EDIT: Obligatory disclaimer: 100% reliable DDoS protection does not exist. If your pipe is full, then your pipe is full. There are certain companies (most notably Prolexic) that can handle ridiculously large DDoS attacks, but even they will hit a limit at some point. If the DDoS is big enough, you're screwed.
Yahoo, Paypal, VISA all had their share so you can see that even very fat pipes get filled at times.
Mitigation does work under the condition that is happening far enough where the pipe is fatter than the packets at provider or even backbone level, however, with very high traffic it introduces too much latency if the packets get inspected somehow, it is generally a case-by-case solution that works.
There are also app level attacks that consist of automated requests sent to your server which will break the RAM, IO, CPU much faster than breaking the connectivity.
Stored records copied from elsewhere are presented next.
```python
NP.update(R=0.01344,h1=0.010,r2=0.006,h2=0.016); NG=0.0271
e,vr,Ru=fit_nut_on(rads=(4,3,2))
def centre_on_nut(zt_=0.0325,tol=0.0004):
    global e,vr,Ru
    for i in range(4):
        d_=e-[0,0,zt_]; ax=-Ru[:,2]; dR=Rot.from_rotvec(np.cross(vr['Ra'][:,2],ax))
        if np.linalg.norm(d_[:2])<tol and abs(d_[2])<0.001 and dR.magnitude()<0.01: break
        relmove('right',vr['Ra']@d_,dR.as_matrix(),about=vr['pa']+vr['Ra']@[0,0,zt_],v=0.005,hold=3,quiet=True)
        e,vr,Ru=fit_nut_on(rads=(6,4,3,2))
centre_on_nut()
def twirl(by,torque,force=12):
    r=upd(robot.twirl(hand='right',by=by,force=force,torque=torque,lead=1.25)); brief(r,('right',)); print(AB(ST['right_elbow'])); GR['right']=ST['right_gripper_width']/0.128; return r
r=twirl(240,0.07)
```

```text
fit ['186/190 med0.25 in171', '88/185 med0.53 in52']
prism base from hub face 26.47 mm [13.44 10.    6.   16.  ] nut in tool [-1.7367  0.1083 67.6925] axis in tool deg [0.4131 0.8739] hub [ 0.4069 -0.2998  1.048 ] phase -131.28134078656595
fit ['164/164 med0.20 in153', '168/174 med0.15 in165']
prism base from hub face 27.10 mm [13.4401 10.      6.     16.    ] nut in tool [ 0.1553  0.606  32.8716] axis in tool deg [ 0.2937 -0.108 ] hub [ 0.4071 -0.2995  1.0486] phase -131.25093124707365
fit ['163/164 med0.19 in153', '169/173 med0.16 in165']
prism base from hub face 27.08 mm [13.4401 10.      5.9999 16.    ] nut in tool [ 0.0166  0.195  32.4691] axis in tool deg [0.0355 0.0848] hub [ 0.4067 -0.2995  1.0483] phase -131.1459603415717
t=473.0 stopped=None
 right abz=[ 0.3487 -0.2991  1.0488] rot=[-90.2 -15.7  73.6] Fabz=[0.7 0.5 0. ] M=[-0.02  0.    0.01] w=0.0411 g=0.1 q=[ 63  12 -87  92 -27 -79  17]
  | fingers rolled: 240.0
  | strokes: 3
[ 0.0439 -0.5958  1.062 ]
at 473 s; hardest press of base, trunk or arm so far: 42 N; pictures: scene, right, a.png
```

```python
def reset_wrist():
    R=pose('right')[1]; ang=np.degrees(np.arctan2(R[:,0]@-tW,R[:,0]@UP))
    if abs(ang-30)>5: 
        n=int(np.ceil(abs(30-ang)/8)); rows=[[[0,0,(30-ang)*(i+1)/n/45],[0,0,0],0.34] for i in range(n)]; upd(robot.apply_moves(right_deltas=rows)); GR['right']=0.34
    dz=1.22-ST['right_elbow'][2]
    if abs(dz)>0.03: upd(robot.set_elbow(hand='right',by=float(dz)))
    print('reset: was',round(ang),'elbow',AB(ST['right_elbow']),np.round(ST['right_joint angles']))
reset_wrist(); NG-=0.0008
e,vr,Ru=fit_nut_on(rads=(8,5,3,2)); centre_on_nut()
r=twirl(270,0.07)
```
Script kiddies preffer UDP flood with rented botnets as it involves 0 coding, all is done by the botnet operator for a fee. It also has a higher rate of success in case they rent a big enough botnet or the ISP null-routes the IP at fairly small attacks. In that way, a small attack at regular intervals keeps the target down for days while discussions take place between ISP and operator.
M
App level attacks can be defeated often by an Imperva web application firewall (WAF), having an Abor and an Imperva at your network core that you can pull out when necessary should stop most minor attacks, if your core network is fast enough. (An abour can scrub 30Gbs of bad traffic)
@joepie91
Unless your google and have plenty of servers to split the traffic across :P
Yeah, at one point the targets gets so big (e.g. Google, Microsoft etc) that you'd rather DDoS the internet (backbone) than the actual target
Yeah, until some kid finds a vulnerability in Plesk, owns thousands of servers across the world, and decides it's fun to take down some core Google routers
@Francisco Oldest profession in the world?
Love it XD
I suppose in the carts there are 16 GB SD cards ?
M
...you do know that Pony == me, right? :P
The 16GBs were a bit pricey. We decided to go with a slightly older, but highly efficient model:
Erf, who would buy 32 mb ones
Store some 8 pictures ?
M
We have some 700c HHCs in use that were originally outfitted with the 32mb cards. I've had all of them on the 128MBs (a software limitation =) for about a year now, though.
This discussion will now devolve as follows: 1.44Mb floppies, 1.2Mb floppies, 360K floppies, 180K floppies, carrier pigeons RFC.
There is a long story with that. Sad and too personal, but has nothing to do with Mao :P
I have this nick for more than 10 years and in the beginning google searches only found my stuff, but now i had the surprise to find many maouniques
Actually there were 16 K and even 8 k cartdriges for zylog80 powered machines, I bet there were even smaller ones down to the punched cards...
M
Noone has yet filled out 10gbps pipe on our side, filtering out the UDPs, however we have to divide the traffic to multiple backend servers with specific configuration to be able to handle the larger PPS, as otherwise they would directly crash our webservers.
Honestly, so far I have never seen attack over 1.5gbps UDP and ~80-90mbps ssyn.
It is only a matter of time IMO. Botnets are getting ridiculously cheap these days. It will happen.
M
Ask UPC Austria, a customer of us took down half of Graz (and parts of Styria, Carinthia and Vienna) with a almost 3 digit UDP DDoS - So it CAN happen.